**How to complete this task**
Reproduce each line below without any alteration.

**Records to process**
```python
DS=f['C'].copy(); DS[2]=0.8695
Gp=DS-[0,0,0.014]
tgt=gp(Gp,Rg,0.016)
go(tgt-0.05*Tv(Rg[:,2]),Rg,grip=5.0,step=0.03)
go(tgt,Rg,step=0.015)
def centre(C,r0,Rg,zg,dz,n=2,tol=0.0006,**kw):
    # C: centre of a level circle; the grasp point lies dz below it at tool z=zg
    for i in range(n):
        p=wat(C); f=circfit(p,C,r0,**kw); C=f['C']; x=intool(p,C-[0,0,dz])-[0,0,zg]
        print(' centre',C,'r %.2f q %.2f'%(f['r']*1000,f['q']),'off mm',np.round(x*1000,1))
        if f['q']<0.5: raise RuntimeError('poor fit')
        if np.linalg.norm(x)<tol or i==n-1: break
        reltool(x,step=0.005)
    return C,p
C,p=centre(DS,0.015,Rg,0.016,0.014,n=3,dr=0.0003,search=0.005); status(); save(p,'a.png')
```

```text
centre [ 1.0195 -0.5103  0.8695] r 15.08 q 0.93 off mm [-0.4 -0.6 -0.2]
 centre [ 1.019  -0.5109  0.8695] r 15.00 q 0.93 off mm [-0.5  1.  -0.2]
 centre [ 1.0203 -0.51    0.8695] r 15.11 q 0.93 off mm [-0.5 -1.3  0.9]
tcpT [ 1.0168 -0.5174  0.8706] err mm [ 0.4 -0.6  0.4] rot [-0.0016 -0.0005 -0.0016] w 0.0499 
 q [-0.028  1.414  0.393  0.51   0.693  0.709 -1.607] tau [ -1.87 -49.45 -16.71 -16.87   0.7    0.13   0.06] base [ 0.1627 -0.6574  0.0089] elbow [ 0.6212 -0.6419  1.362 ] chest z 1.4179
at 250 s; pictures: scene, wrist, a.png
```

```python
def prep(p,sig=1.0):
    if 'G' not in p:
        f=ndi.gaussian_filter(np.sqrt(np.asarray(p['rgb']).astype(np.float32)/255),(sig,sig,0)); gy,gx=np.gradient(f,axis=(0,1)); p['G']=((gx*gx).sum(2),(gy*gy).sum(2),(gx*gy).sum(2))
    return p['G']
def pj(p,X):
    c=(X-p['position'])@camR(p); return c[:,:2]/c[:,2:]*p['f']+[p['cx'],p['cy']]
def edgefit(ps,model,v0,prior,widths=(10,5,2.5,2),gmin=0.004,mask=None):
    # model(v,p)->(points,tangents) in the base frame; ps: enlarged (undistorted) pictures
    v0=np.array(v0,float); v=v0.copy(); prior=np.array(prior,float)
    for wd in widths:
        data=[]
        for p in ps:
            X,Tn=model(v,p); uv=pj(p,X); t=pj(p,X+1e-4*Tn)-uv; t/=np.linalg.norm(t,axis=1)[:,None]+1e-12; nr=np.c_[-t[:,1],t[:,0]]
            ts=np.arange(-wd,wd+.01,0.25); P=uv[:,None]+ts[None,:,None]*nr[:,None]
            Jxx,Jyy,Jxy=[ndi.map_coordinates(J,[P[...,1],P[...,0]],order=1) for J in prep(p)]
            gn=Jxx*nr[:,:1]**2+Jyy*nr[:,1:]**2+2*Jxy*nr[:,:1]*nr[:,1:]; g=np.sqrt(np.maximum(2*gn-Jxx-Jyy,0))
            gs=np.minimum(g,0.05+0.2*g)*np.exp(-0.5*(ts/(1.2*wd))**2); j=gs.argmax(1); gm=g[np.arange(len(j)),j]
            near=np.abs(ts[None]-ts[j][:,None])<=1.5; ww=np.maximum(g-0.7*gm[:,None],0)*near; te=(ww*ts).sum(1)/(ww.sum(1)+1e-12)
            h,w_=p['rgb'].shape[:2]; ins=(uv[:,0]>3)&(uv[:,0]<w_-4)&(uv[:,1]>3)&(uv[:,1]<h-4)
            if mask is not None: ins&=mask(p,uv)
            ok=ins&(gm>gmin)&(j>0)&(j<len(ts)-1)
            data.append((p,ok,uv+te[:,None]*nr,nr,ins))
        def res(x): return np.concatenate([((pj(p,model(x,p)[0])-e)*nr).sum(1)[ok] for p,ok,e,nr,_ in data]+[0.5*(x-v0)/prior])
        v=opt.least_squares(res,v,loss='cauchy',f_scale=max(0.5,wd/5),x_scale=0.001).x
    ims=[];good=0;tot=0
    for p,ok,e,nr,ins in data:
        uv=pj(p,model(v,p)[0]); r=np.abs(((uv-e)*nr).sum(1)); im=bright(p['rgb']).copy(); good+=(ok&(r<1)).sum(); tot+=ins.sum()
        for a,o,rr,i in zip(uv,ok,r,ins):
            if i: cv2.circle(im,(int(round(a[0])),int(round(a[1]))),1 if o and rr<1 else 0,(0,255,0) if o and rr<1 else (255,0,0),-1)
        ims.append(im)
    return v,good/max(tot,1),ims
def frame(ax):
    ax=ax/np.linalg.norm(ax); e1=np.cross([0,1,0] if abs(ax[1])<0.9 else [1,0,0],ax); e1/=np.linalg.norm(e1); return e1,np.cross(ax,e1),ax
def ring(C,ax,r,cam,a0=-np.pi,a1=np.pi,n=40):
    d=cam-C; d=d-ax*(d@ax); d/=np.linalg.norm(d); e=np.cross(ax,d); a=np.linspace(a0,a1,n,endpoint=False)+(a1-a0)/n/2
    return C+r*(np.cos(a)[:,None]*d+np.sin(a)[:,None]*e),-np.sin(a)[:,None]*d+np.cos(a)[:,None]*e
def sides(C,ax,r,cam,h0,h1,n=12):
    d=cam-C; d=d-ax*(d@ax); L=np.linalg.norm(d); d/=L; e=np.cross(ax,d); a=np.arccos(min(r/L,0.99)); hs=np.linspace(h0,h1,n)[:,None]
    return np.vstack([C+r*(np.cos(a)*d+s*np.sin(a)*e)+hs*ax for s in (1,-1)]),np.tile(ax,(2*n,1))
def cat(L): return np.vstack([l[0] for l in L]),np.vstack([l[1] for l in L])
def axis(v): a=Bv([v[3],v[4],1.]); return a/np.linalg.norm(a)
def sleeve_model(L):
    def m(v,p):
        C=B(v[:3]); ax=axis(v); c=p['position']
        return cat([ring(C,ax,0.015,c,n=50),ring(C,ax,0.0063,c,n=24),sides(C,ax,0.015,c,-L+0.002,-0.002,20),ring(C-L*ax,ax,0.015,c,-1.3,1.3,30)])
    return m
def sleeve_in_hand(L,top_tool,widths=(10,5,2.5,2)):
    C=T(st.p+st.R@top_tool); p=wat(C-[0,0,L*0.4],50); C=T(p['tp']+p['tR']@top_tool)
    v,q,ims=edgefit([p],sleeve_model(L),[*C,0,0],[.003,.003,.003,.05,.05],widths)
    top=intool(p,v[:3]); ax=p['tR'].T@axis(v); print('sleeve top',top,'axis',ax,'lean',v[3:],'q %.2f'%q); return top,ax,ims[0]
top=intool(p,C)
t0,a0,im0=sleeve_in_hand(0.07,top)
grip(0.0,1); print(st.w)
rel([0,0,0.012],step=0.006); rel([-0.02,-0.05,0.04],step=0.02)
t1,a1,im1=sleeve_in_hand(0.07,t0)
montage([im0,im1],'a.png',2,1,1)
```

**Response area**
```python
DS=f['C'].copy(); DS[2]=0.8695
Gp=DS-[0,0,0.014]
tgt=gp(Gp,Rg,0.016)
go(tgt-0.05*Tv(Rg[:,2]),Rg,grip=5.0,step=0.03)
go(tgt,Rg,step=0.015)
def centre(C,r0,Rg,zg,dz,n=2,tol=0.0006,**kw):
    # C: centre of a level circle; the grasp point lies dz below it at tool z=zg
    for i in range(n):
        p=wat(C); f=circfit(p,C,r0,**kw); C=f['C']; x=intool(p,C-[0,0,dz])-[0,0,zg]
        print(' centre',C,'r %.2f q %.2f'%(f['r']*1000,f['q']),'off mm',np.round(x*1000,1))
        if f['q']<0.5: raise RuntimeError('poor fit')
        if np.linalg.norm(x)<tol or i==n-1: break
        reltool(x,step=0.005)
    return C,p
C,p=centre(DS,0.015,Rg,0.016,0.014,n=3,dr=0.0003,search=0.005); status(); save(p,'a.png')
```

```text
centre [ 1.0195 -0.5103  0.8695] r 15.08 q 0.93 off mm [-0.4 -0.6 -0.2]
 centre [ 1.019  -0.5109  0.8695] r 15.00 q 0.93 off mm [-0.5  1.  -0.2]
 centre [ 1.0203 -0.51    0.8695] r 15.11 q 0.93 off mm [-0.5 -1.3  0.9]
tcpT [ 1.0168 -0.5174  0.8706] err mm [ 0.4 -0.6  0.4] rot [-0.0016 -0.0005 -0.0016] w 0.0499 
 q [-0.028  1.414  0.393  0.51   0.693  0.709 -1.607] tau [ -1.87 -49.45 -16.71 -16.87   0.7    0.13   0.06] base [ 0.1627 -0.6574  0.0089] elbow [ 0.6212 -0.6419  1.362 ] chest z 1.4179
at 250 s; pictures: scene, wrist, a.png
```

```python
def prep(p,sig=1.0):
    if 'G' not in p:
        f=ndi.gaussian_filter(np.sqrt(np.asarray(p['rgb']).astype(np.float32)/255),(sig,sig,0)); gy,gx=np.gradient(f,axis=(0,1)); p['G']=((gx*gx).sum(2),(gy*gy).sum(2),(gx*gy).sum(2))
    return p['G']
def pj(p,X):
    c=(X-p['position'])@camR(p); return c[:,:2]/c[:,2:]*p['f']+[p['cx'],p['cy']]
def edgefit(ps,model,v0,prior,widths=(10,5,2.5,2),gmin=0.004,mask=None):
    # model(v,p)->(points,tangents) in the base frame; ps: enlarged (undistorted) pictures
    v0=np.array(v0,float); v=v0.copy(); prior=np.array(prior,float)
    for wd in widths:
        data=[]
        for p in ps:
            X,Tn=model(v,p); uv=pj(p,X); t=pj(p,X+1e-4*Tn)-uv; t/=np.linalg.norm(t,axis=1)[:,None]+1e-12; nr=np.c_[-t[:,1],t[:,0]]
            ts=np.arange(-wd,wd+.01,0.25); P=uv[:,None]+ts[None,:,None]*nr[:,None]
            Jxx,Jyy,Jxy=[ndi.map_coordinates(J,[P[...,1],P[...,0]],order=1) for J in prep(p)]
            gn=Jxx*nr[:,:1]**2+Jyy*nr[:,1:]**2+2*Jxy*nr[:,:1]*nr[:,1:]; g=np.sqrt(np.maximum(2*gn-Jxx-Jyy,0))
            gs=np.minimum(g,0.05+0.2*g)*np.exp(-0.5*(ts/(1.2*wd))**2); j=gs.argmax(1); gm=g[np.arange(len(j)),j]
            near=np.abs(ts[None]-ts[j][:,None])<=1.5; ww=np.maximum(g-0.7*gm[:,None],0)*near; te=(ww*ts).sum(1)/(ww.sum(1)+1e-12)
            h,w_=p['rgb'].shape[:2]; ins=(uv[:,0]>3)&(uv[:,0]<w_-4)&(uv[:,1]>3)&(uv[:,1]<h-4)
            if mask is not None: ins&=mask(p,uv)
            ok=ins&(gm>gmin)&(j>0)&(j<len(ts)-1)
            data.append((p,ok,uv+te[:,None]*nr,nr,ins))
        def res(x): return np.concatenate([((pj(p,model(x,p)[0])-e)*nr).sum(1)[ok] for p,ok,e,nr,_ in data]+[0.5*(x-v0)/prior])
        v=opt.least_squares(res,v,loss='cauchy',f_scale=max(0.5,wd/5),x_scale=0.001).x
    ims=[];good=0;tot=0
    for p,ok,e,nr,ins in data:
        uv=pj(p,model(v,p)[0]); r=np.abs(((uv-e)*nr).sum(1)); im=bright(p['rgb']).copy(); good+=(ok&(r<1)).sum(); tot+=ins.sum()
        for a,o,rr,i in zip(uv,ok,r,ins):
            if i: cv2.circle(im,(int(round(a[0])),int(round(a[1]))),1 if o and rr<1 else 0,(0,255,0) if o and rr<1 else (255,0,0),-1)
        ims.append(im)
    return v,good/max(tot,1),ims
def frame(ax):
    ax=ax/np.linalg.norm(ax); e1=np.cross([0,1,0] if abs(ax[1])<0.9 else [1,0,0],ax); e1/=np.linalg.norm(e1); return e1,np.cross(ax,e1),ax
def ring(C,ax,r,cam,a0=-np.pi,a1=np.pi,n=40):
    d=cam-C; d=d-ax*(d@ax); d/=np.linalg.norm(d); e=np.cross(ax,d); a=np.linspace(a0,a1,n,endpoint=False)+(a1-a0)/n/2
    return C+r*(np.cos(a)[:,None]*d+np.sin(a)[:,None]*e),-np.sin(a)[:,None]*d+np.cos(a)[:,None]*e
def sides(C,ax,r,cam,h0,h1,n=12):
    d=cam-C; d=d-ax*(d@ax); L=np.linalg.norm(d); d/=L; e=np.cross(ax,d); a=np.arccos(min(r/L,0.99)); hs=np.linspace(h0,h1,n)[:,None]
    return np.vstack([C+r*(np.cos(a)*d+s*np.sin(a)*e)+hs*ax for s in (1,-1)]),np.tile(ax,(2*n,1))
def cat(L): return np.vstack([l[0] for l in L]),np.vstack([l[1] for l in L])
def axis(v): a=Bv([v[3],v[4],1.]); return a/np.linalg.norm(a)
def sleeve_model(L):
    def m(v,p):
        C=B(v[:3]); ax=axis(v); c=p['position']
        return cat([ring(C,ax,0.015,c,n=50),ring(C,ax,0.0063,c,n=24),sides(C,ax,0.015,c,-L+0.002,-0.002,20),ring(C-L*ax,ax,0.015,c,-1.3,1.3,30)])
    return m
def sleeve_in_hand(L,top_tool,widths=(10,5,2.5,2)):
    C=T(st.p+st.R@top_tool); p=wat(C-[0,0,L*0.4],50); C=T(p['tp']+p['tR']@top_tool)
    v,q,ims=edgefit([p],sleeve_model(L),[*C,0,0],[.003,.003,.003,.05,.05],widths)
    top=intool(p,v[:3]); ax=p['tR'].T@axis(v); print('sleeve top',top,'axis',ax,'lean',v[3:],'q %.2f'%q); return top,ax,ims[0]
top=intool(p,C)
t0,a0,im0=sleeve_in_hand(0.07,top)
grip(0.0,1); print(st.w)
rel([0,0,0.012],step=0.006); rel([-0.02,-0.05,0.04],step=0.02)
t1,a1,im1=sleeve_in_hand(0.07,t0)
montage([im0,im1],'a.png',2,1,1)
```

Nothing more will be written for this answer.